Qu’est-ce qu’un mauvais business ?
Un mauvais business c’est :
-soit un business qui est en situation de désavantage concurrentiel (le supermarché local contre Walmart par exemple)
-soit un business qui se trouve dans une industrie structurellement très difficile au niveau concurrentiel (compagnies aériennes…) ou sans avenir (vente/location de DVD…)
Les mauvais business sont souvent caractérisés par l’absence de pricing power, une clientèle volatile et des revenus incertains (à défaut d’être caractérisés par une rentabilité supérieure à la moyenne car à court et moyen terme, la rentabilité d’un mauvais business peut tout à fait être exceptionnelle)
Pourquoi les rachats d’actions peuvent-t-ils être mauvais ?
Le rachat d’action est équivalent à un réinvestissement dans le business puisque peu importe le prix payé par action, c’est un pari sur la prospérité future de l’entreprise. Hors, pour un acteur lambda d’un mauvais business, à long terme l’issue est certaine, la faillite (ou a minima une rentabilité très faible ou négative). Par exemple, la quasi-totalité des compagnies aériennes US, ont déjà fait faillite au moins une fois.
Pour les mauvais business, les rachats d’actions c’est continuer de mettre à risque le capital des actionnaires. C’est même pire que d’autres stratégies de type croissance organique ou deleveraging qui ont le mérite d’améliorer sensiblement la situation de l’entreprise.
Le cas d’Aeropostale
Aeropostale Inc
(en millions $) CFO FCF Rachat d’actions
2012 145 47,5 41
2011 129 56 100
2010 264 164 257
2009 334,5 280,5 174
2008 202 119 7
2007 171 89 266
2006 177,5 132,5 91,5
2005 144 86 44,5
2004 137 90 46
TOTAL (en milliard) 1,7 milliards 1 milliard 1 milliard
Aeropostale, malgré sa présence dans une industrie terriblement difficile (cf Teen Apparel Retail : une industrie extrêmement difficile) et l’absence d’avantage concurrentiel, a fait beaucoup de bénéfices entre 2004 et 2012. Les free-cash-flow cumulés s’élèvent à 1 milliard sur la période. Tout comme les rachats d’actions. Autrement dit, sur cette période particulièrement prospère, Aeropostale à utiliser 100% de ses FCF pour racheter ses actions.
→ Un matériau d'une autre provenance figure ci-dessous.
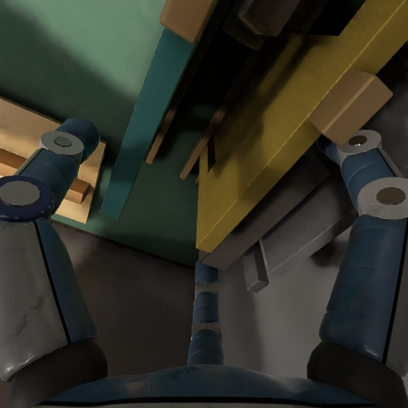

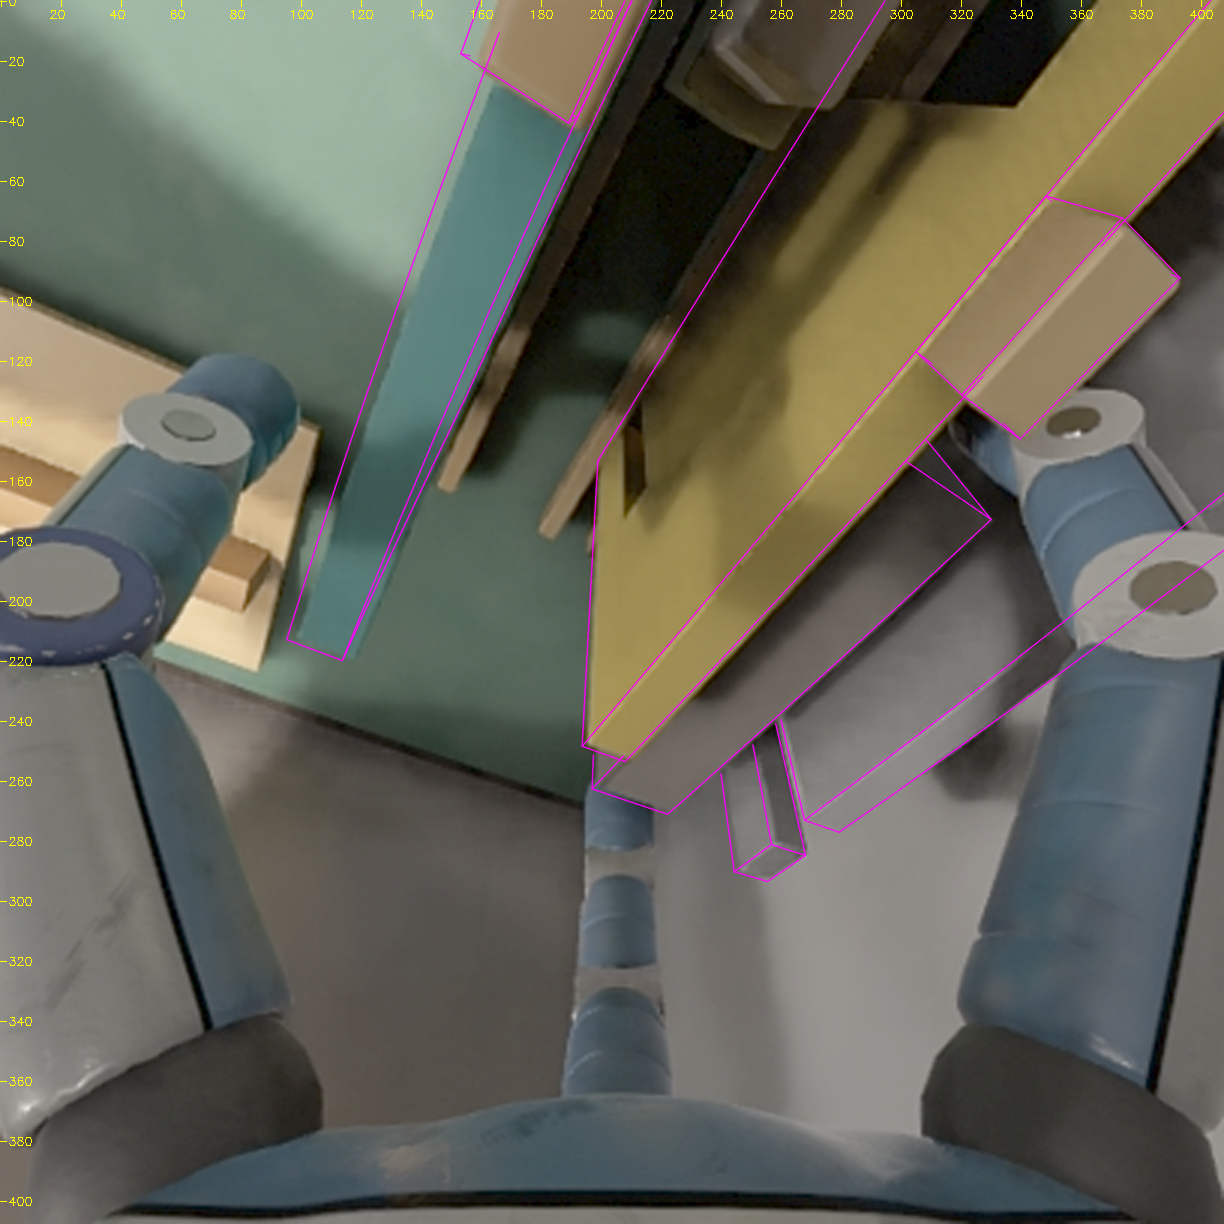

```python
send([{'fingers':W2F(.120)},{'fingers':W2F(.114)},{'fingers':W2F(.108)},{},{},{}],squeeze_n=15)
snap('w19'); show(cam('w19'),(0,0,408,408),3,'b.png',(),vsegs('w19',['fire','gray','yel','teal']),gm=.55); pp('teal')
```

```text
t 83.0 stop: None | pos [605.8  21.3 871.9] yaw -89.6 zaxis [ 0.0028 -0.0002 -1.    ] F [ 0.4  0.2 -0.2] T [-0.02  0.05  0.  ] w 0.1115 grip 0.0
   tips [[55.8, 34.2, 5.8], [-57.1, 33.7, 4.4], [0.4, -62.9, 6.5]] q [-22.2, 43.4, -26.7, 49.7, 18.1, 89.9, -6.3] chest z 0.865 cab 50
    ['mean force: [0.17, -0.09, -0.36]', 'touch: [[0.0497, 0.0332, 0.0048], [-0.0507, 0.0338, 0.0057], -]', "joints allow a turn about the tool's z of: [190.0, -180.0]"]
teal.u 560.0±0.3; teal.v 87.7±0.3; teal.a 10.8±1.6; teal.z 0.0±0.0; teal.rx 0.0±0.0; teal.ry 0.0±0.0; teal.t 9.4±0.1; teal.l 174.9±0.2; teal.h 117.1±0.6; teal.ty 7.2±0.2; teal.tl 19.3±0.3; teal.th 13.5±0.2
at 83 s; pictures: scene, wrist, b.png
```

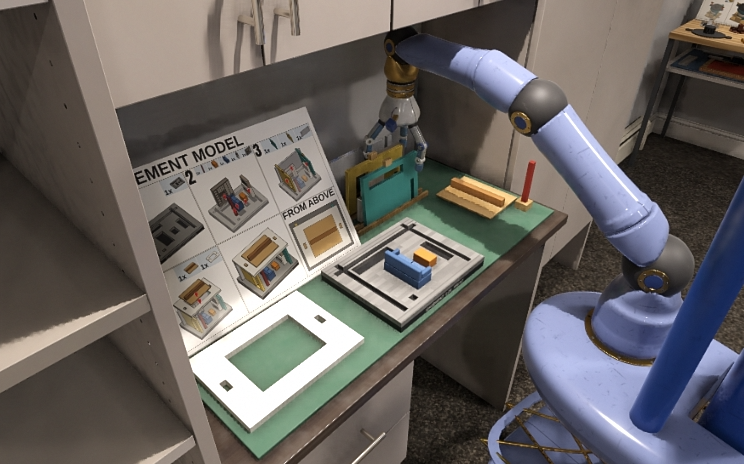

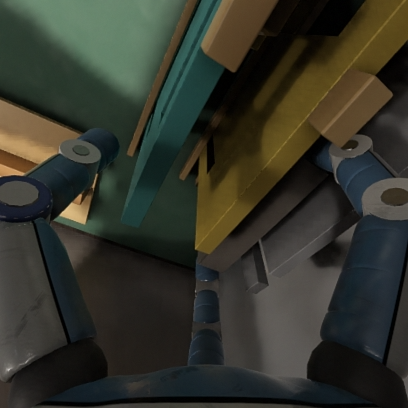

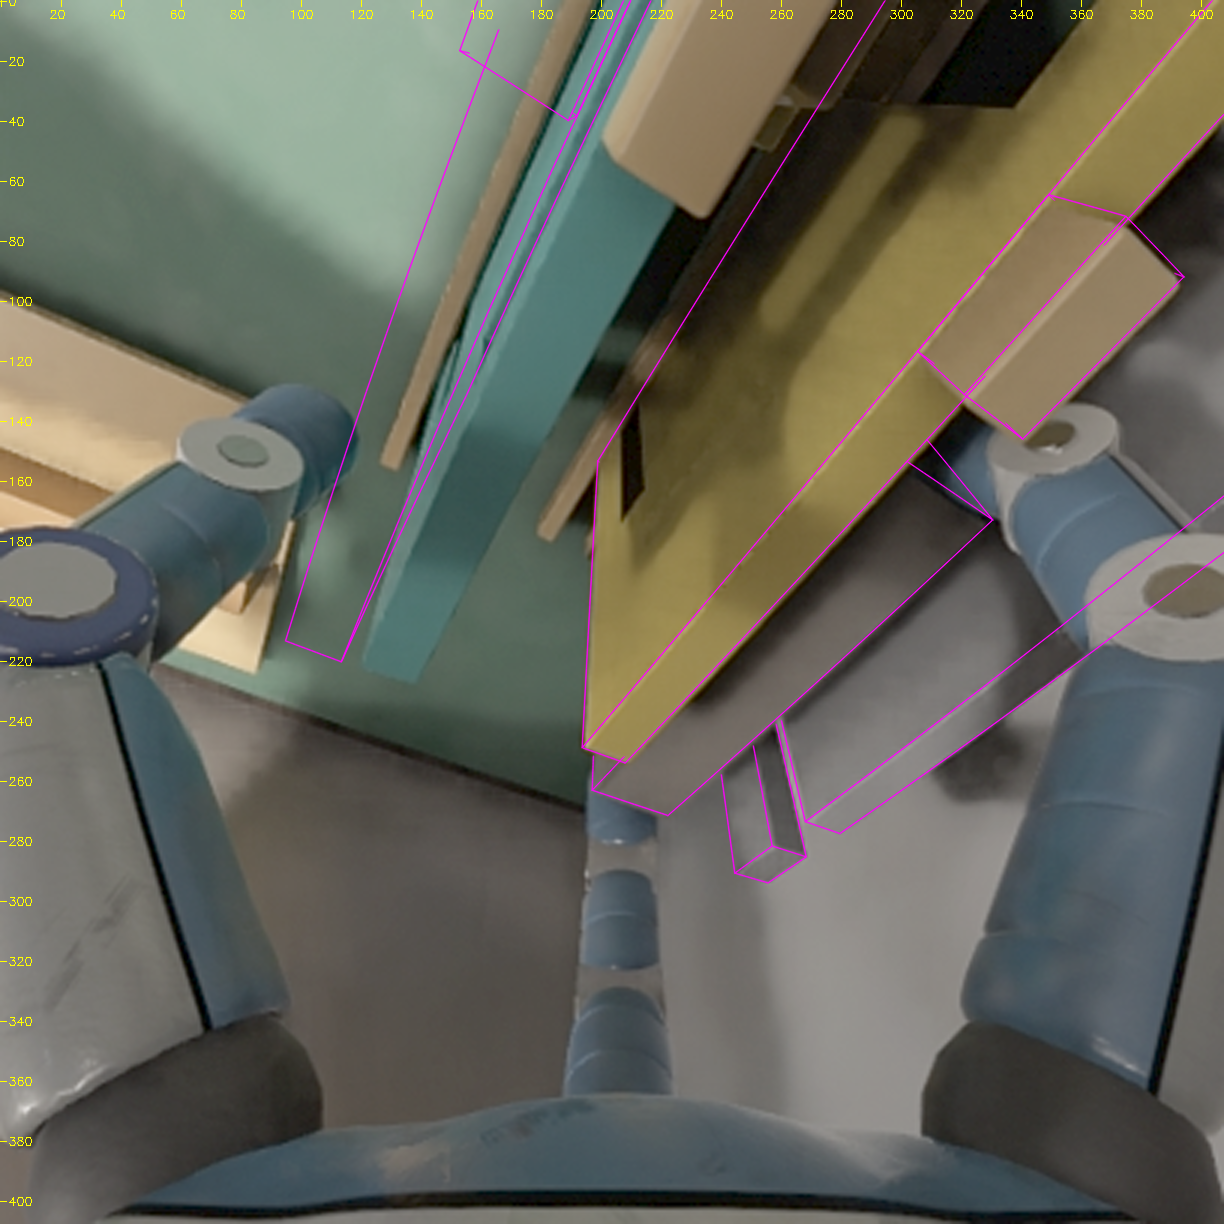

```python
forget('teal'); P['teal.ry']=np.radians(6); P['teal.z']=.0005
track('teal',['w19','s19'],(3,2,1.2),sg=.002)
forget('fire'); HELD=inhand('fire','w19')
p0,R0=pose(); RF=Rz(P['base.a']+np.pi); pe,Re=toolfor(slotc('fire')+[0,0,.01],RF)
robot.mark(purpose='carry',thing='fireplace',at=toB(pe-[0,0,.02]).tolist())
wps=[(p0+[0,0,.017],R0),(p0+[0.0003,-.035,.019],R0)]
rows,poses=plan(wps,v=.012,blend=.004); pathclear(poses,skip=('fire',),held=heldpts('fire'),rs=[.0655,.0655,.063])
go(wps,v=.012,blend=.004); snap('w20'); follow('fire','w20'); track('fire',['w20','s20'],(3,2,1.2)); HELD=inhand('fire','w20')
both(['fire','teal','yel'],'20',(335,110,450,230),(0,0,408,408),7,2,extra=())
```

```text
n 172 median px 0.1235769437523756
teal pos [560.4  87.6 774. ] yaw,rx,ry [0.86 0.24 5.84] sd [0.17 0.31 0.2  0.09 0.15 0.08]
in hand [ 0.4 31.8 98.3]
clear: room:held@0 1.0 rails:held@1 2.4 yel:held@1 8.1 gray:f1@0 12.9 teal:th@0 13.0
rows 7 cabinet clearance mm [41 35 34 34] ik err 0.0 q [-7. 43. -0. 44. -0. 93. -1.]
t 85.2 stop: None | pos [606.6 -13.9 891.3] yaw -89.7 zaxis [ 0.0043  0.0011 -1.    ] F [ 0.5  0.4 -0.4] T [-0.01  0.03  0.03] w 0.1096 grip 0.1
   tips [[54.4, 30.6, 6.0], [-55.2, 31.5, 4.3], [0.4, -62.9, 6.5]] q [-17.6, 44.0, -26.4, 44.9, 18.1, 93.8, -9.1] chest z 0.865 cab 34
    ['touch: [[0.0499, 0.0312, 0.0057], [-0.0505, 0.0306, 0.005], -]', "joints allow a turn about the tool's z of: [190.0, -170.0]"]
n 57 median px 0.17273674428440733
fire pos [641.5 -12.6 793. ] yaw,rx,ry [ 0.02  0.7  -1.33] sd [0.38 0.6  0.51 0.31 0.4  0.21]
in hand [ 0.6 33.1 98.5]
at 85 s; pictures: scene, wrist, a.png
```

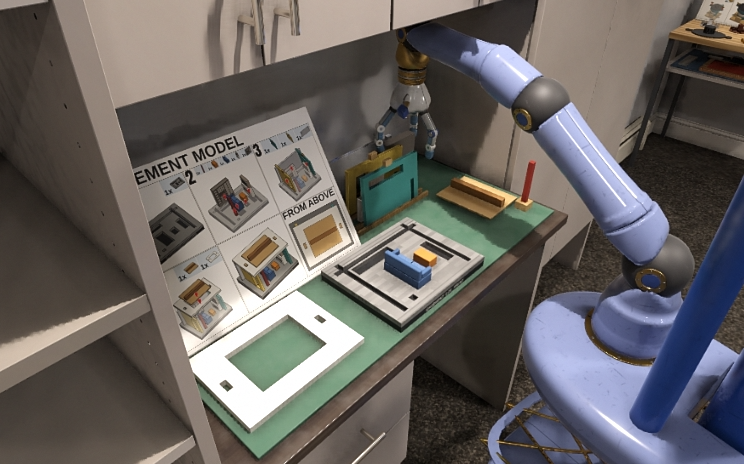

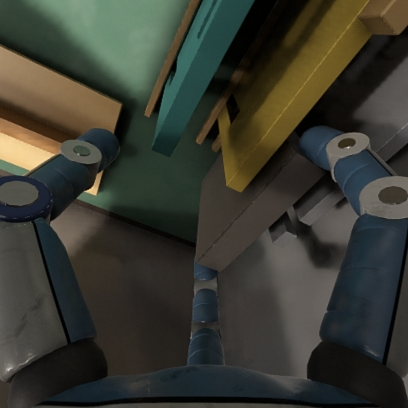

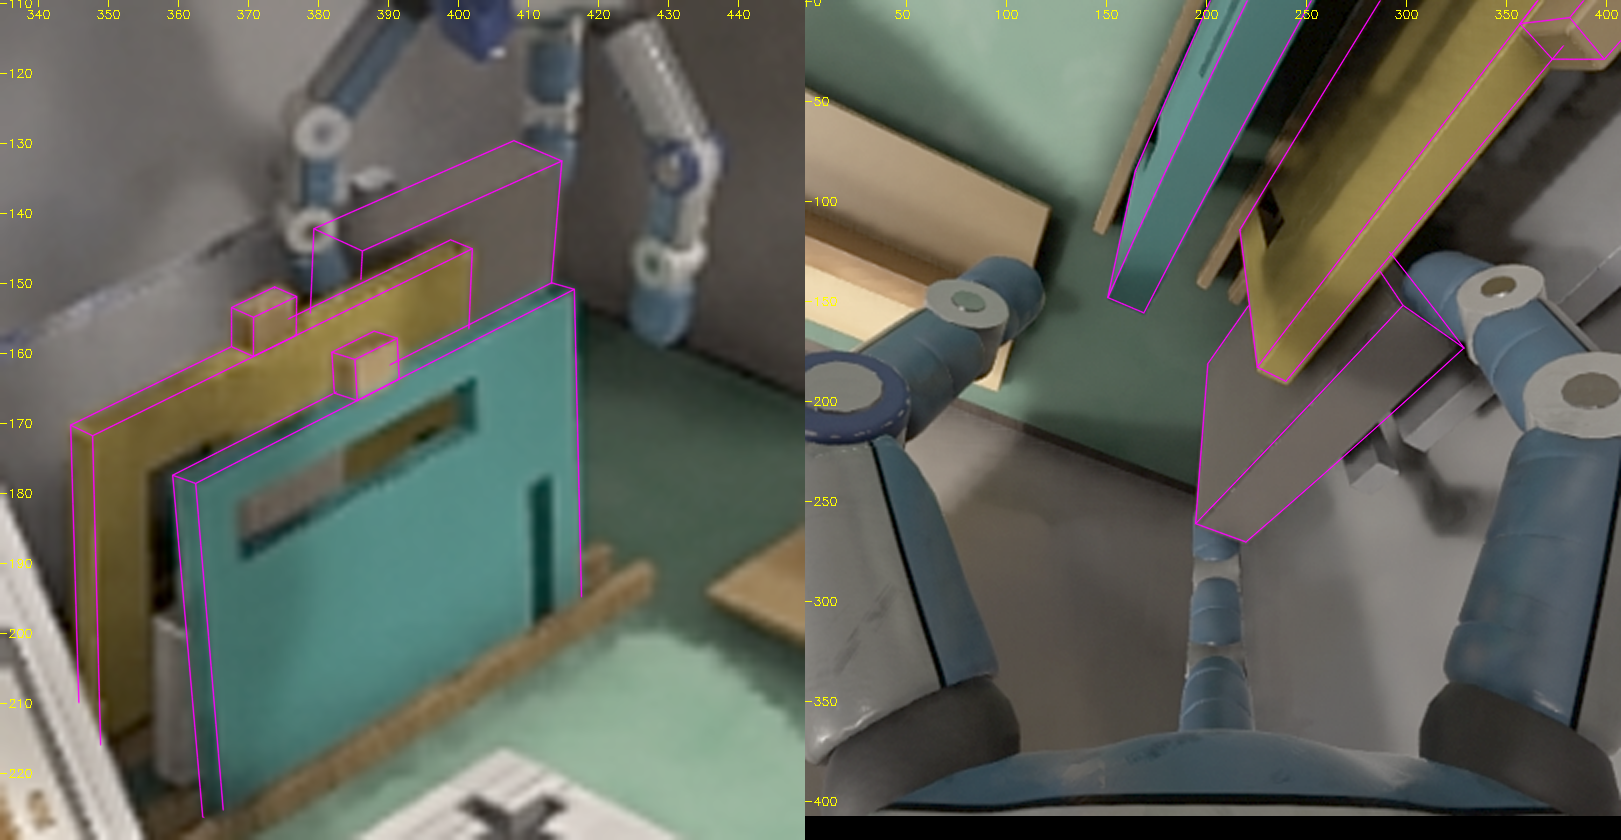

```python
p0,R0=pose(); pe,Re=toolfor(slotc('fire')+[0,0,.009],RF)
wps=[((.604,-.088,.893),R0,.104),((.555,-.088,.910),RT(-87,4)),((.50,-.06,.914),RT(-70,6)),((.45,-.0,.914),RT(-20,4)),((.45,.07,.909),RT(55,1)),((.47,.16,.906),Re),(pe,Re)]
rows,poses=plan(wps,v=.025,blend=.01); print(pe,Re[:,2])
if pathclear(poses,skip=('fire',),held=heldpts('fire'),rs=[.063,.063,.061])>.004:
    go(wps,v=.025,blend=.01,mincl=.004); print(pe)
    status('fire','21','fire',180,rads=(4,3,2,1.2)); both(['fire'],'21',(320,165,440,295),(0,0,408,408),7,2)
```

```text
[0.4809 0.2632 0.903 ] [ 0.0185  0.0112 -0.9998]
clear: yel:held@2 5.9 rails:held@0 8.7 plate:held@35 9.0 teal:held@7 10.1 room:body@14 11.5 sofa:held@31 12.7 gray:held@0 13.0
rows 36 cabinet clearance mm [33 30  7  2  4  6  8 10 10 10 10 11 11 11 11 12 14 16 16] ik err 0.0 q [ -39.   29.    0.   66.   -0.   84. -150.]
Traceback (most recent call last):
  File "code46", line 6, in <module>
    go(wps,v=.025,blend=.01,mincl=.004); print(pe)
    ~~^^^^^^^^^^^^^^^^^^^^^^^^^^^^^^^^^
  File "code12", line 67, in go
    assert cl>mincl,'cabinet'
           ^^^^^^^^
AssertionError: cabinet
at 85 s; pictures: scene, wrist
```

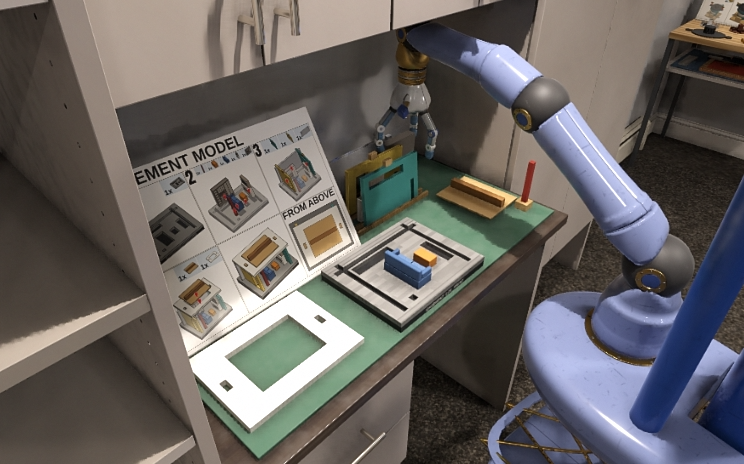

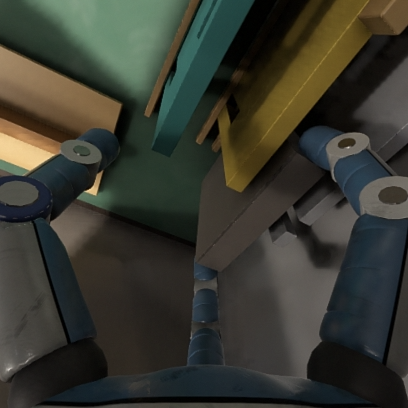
Finalement, Aeropostale a fait faillite en 2016 , les actionnaires long terme vont ainsi perdre 100% de leur investissement alors qu’ils auraient pu se partager plus d’1 milliard de dividendes cumulés entre 2004-2012.
Qu’aurait-t-il fallu faire alors ?
Selon moi, il n’existe que deux bonnes solutions :
-verser un maximum de dividendes (que l’actionnaire pourra ré-allouer dans un business moins difficile) avec les bénéfices, la trésorerie disponible et même les actifs non-opérationnels.
-investir dans un business plus sûr (par exemple l’entreprise Book-a-Million Inc, avant d’être rachetée, était dans un business difficile avec des perspectives incertaines et avait intelligemment choisit d’investir en parallèle dans un business moins risqué d’immobilier locatif)
Des exceptions ?
Si le marché sous-évalue nettement la valeur de liquidation de l’entreprise, et particulièrement si l’entreprise a l’intention d’être vendue ou liquidée, cette politique peut être sensée, même pour un mauvais business.
Conclusion
Pour un bon business, lorsque le prix de l’action sous-évalue l’entreprise, le rachat d’actions est hautement relutif pour l’actionnaire long-terme. En revanche, pour les mauvais business, ce genre de politique peut s’avérer être catastrophique comme le cas Aeropostale le démontre.